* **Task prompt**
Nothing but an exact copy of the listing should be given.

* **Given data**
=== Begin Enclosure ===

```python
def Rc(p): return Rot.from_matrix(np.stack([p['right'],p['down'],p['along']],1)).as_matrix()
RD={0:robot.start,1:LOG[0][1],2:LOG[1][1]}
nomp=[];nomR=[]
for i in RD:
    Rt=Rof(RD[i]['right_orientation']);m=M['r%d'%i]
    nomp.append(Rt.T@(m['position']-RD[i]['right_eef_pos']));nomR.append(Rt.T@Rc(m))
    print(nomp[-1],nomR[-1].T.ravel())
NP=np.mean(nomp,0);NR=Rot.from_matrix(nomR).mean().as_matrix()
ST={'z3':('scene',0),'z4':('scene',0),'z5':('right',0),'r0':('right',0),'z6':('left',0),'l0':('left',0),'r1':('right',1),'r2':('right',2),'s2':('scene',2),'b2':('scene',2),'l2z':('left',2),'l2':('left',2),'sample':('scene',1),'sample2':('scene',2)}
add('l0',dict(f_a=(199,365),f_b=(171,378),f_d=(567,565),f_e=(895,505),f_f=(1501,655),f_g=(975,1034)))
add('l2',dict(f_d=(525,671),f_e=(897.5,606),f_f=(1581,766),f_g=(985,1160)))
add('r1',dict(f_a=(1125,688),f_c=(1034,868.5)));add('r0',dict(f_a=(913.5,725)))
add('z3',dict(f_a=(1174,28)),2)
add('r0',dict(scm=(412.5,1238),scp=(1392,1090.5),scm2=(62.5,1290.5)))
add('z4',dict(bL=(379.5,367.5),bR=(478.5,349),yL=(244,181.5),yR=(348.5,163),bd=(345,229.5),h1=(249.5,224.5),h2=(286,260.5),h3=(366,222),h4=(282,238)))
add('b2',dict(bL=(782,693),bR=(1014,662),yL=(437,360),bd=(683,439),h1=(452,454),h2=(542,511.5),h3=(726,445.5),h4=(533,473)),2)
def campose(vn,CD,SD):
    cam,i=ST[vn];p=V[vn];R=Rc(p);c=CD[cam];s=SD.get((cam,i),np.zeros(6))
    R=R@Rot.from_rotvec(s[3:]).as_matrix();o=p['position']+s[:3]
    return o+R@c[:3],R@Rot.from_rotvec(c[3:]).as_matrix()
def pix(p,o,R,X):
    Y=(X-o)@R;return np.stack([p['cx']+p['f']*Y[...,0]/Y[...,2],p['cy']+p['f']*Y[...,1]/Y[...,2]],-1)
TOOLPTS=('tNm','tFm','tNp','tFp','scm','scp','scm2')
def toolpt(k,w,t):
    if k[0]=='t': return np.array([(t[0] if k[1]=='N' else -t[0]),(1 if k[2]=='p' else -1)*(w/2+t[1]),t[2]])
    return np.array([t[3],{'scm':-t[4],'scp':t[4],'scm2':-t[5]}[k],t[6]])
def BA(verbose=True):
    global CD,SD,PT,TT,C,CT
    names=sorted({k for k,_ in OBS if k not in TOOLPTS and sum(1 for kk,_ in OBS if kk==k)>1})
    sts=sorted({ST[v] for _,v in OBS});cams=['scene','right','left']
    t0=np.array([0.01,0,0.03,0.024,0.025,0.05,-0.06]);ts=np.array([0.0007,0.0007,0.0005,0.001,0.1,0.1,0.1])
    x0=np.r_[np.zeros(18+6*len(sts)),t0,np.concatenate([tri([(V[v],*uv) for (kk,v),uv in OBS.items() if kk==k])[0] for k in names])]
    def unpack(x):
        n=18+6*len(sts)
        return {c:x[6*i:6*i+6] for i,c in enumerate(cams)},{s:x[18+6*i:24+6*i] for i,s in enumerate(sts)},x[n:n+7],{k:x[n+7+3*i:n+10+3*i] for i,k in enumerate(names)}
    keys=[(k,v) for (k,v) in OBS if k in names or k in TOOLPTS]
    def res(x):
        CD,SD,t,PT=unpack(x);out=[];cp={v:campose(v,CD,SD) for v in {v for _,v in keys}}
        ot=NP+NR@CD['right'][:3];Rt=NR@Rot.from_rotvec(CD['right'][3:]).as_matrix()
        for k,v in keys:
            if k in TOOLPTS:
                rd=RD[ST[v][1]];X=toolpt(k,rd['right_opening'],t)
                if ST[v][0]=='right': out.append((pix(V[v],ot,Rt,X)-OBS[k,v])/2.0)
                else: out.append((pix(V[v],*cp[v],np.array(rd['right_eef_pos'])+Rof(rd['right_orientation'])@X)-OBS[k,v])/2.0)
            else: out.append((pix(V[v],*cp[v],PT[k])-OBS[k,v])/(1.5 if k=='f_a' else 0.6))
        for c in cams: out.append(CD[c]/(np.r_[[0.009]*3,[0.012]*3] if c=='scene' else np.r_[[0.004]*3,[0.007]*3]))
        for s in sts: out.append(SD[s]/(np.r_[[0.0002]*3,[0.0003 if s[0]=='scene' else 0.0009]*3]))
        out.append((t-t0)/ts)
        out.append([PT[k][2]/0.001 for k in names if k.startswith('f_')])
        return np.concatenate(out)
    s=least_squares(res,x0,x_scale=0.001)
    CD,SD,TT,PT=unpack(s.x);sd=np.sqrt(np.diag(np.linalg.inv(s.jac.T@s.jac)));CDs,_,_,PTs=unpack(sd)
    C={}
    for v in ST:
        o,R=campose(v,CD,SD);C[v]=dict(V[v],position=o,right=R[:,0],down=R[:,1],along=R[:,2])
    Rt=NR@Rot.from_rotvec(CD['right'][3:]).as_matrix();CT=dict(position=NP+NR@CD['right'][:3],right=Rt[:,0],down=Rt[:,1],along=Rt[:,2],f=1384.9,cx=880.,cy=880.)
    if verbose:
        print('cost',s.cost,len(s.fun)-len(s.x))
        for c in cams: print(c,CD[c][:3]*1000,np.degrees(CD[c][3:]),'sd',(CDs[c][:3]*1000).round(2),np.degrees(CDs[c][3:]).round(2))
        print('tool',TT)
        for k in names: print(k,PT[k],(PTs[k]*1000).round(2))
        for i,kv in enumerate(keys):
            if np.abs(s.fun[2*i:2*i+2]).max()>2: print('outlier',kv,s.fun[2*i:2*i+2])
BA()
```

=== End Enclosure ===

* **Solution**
```python
def Rc(p): return Rot.from_matrix(np.stack([p['right'],p['down'],p['along']],1)).as_matrix()
RD={0:robot.start,1:LOG[0][1],2:LOG[1][1]}
nomp=[];nomR=[]
for i in RD:
    Rt=Rof(RD[i]['right_orientation']);m=M['r%d'%i]
    nomp.append(Rt.T@(m['position']-RD[i]['right_eef_pos']));nomR.append(Rt.T@Rc(m))
    print(nomp[-1],nomR[-1].T.ravel())
NP=np.mean(nomp,0);NR=Rot.from_matrix(nomR).mean().as_matrix()
ST={'z3':('scene',0),'z4':('scene',0),'z5':('right',0),'r0':('right',0),'z6':('left',0),'l0':('left',0),'r1':('right',1),'r2':('right',2),'s2':('scene',2),'b2':('scene',2),'l2z':('left',2),'l2':('left',2),'sample':('scene',1),'sample2':('scene',2)}
add('l0',dict(f_a=(199,365),f_b=(171,378),f_d=(567,565),f_e=(895,505),f_f=(1501,655),f_g=(975,1034)))
add('l2',dict(f_d=(525,671),f_e=(897.5,606),f_f=(1581,766),f_g=(985,1160)))
add('r1',dict(f_a=(1125,688),f_c=(1034,868.5)));add('r0',dict(f_a=(913.5,725)))
add('z3',dict(f_a=(1174,28)),2)
add('r0',dict(scm=(412.5,1238),scp=(1392,1090.5),scm2=(62.5,1290.5)))
add('z4',dict(bL=(379.5,367.5),bR=(478.5,349),yL=(244,181.5),yR=(348.5,163),bd=(345,229.5),h1=(249.5,224.5),h2=(286,260.5),h3=(366,222),h4=(282,238)))
add('b2',dict(bL=(782,693),bR=(1014,662),yL=(437,360),bd=(683,439),h1=(452,454),h2=(542,511.5),h3=(726,445.5),h4=(533,473)),2)
def campose(vn,CD,SD):
    cam,i=ST[vn];p=V[vn];R=Rc(p);c=CD[cam];s=SD.get((cam,i),np.zeros(6))
    R=R@Rot.from_rotvec(s[3:]).as_matrix();o=p['position']+s[:3]
    return o+R@c[:3],R@Rot.from_rotvec(c[3:]).as_matrix()
def pix(p,o,R,X):
    Y=(X-o)@R;return np.stack([p['cx']+p['f']*Y[...,0]/Y[...,2],p['cy']+p['f']*Y[...,1]/Y[...,2]],-1)
TOOLPTS=('tNm','tFm','tNp','tFp','scm','scp','scm2')
def toolpt(k,w,t):
    if k[0]=='t': return np.array([(t[0] if k[1]=='N' else -t[0]),(1 if k[2]=='p' else -1)*(w/2+t[1]),t[2]])
    return np.array([t[3],{'scm':-t[4],'scp':t[4],'scm2':-t[5]}[k],t[6]])
def BA(verbose=True):
    global CD,SD,PT,TT,C,CT
    names=sorted({k for k,_ in OBS if k not in TOOLPTS and sum(1 for kk,_ in OBS if kk==k)>1})
    sts=sorted({ST[v] for _,v in OBS});cams=['scene','right','left']
    t0=np.array([0.01,0,0.03,0.024,0.025,0.05,-0.06]);ts=np.array([0.0007,0.0007,0.0005,0.001,0.1,0.1,0.1])
    x0=np.r_[np.zeros(18+6*len(sts)),t0,np.concatenate([tri([(V[v],*uv) for (kk,v),uv in OBS.items() if kk==k])[0] for k in names])]
    def unpack(x):
        n=18+6*len(sts)
        return {c:x[6*i:6*i+6] for i,c in enumerate(cams)},{s:x[18+6*i:24+6*i] for i,s in enumerate(sts)},x[n:n+7],{k:x[n+7+3*i:n+10+3*i] for i,k in enumerate(names)}
    keys=[(k,v) for (k,v) in OBS if k in names or k in TOOLPTS]
    def res(x):
        CD,SD,t,PT=unpack(x);out=[];cp={v:campose(v,CD,SD) for v in {v for _,v in keys}}
        ot=NP+NR@CD['right'][:3];Rt=NR@Rot.from_rotvec(CD['right'][3:]).as_matrix()
        for k,v in keys:
            if k in TOOLPTS:
                rd=RD[ST[v][1]];X=toolpt(k,rd['right_opening'],t)
                if ST[v][0]=='right': out.append((pix(V[v],ot,Rt,X)-OBS[k,v])/2.0)
                else: out.append((pix(V[v],*cp[v],np.array(rd['right_eef_pos'])+Rof(rd['right_orientation'])@X)-OBS[k,v])/2.0)
            else: out.append((pix(V[v],*cp[v],PT[k])-OBS[k,v])/(1.5 if k=='f_a' else 0.6))
        for c in cams: out.append(CD[c]/(np.r_[[0.009]*3,[0.012]*3] if c=='scene' else np.r_[[0.004]*3,[0.007]*3]))
        for s in sts: out.append(SD[s]/(np.r_[[0.0002]*3,[0.0003 if s[0]=='scene' else 0.0009]*3]))
        out.append((t-t0)/ts)
        out.append([PT[k][2]/0.001 for k in names if k.startswith('f_')])
        return np.concatenate(out)
    s=least_squares(res,x0,x_scale=0.001)
    CD,SD,TT,PT=unpack(s.x);sd=np.sqrt(np.diag(np.linalg.inv(s.jac.T@s.jac)));CDs,_,_,PTs=unpack(sd)
    C={}
    for v in ST:
        o,R=campose(v,CD,SD);C[v]=dict(V[v],position=o,right=R[:,0],down=R[:,1],along=R[:,2])
    Rt=NR@Rot.from_rotvec(CD['right'][3:]).as_matrix();CT=dict(position=NP+NR@CD['right'][:3],right=Rt[:,0],down=Rt[:,1],along=Rt[:,2],f=1384.9,cx=880.,cy=880.)
    if verbose:
        print('cost',s.cost,len(s.fun)-len(s.x))
        for c in cams: print(c,CD[c][:3]*1000,np.degrees(CD[c][3:]),'sd',(CDs[c][:3]*1000).round(2),np.degrees(CDs[c][3:]).round(2))
        print('tool',TT)
        for k in names: print(k,PT[k],(PTs[k]*1000).round(2))
        for i,kv in enumerate(keys):
            if np.abs(s.fun[2*i:2*i+2]).max()>2: print('outlier',kv,s.fun[2*i:2*i+2])
BA()
```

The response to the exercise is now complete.